Para que un parto se considere “a término”; es decir, que el bebé nace en el momento adecuado, el embarazo deberá durar de 38 a 40 semanas.

En algunas ocasiones los partos se adelantan y el bebé nace después de las 20 semanas de gestación y antes de finalizar las 37 semanas. A eso se le conoce como parto prematuro o parto pretérmino y produce una de las principales causas de mortalidad perinatal (70%).

Si se identifica una amenaza de parto prematuro el médico puede actuar y con ello detener lo más posible la presentación del parto antes de tiempo para darle al bebé oportunidad de que sus órganos maduren. En estos casos, cada día suma avances importantes al desarrollo del pequeño y por lo tanto disminuyen las probabilidades de enfermedades y mortalidad infantil.
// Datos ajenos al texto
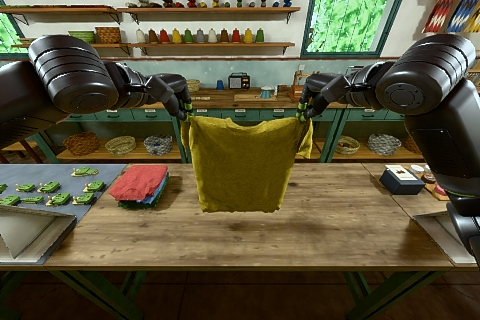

Las principales complicaciones a largo plazo para el bebé que nace prematuro son: problemas respiratorios, trastornos cardiacos, parálisis cerebral, retraso mental y problemas visuales o auditivos, aunque no todos los niños que nacen pretérmino tendrán problemas de salud si se les cuida.

Existen algunos factores de riesgo para el parto prematuro aunque no son determinantes; es decir, puede haber mujeres que aparentemente no tengan factores de riesgo y que aún así su embarazo no llegue a término. Entre estos se encuentran:

·Antecedente de un parto prematuro
·Infecciones vaginales o urinarias en la mamá
·Embarazos múltiples
·Peso bajo de la madre
·Sensación de presión en la pelvis o sensación de dolor
·Ruptura prematura de membranas, entre otros…

En caso de tener sospecha de alguno de los factores, debes acudir lo más pronto posible a revisión del médico especialista.

La mejor forma de prevenir el parto prematuro es planeando tu embarazo y llevando un seguimiento adecuado con un profesional de la salud durante toda la gestación.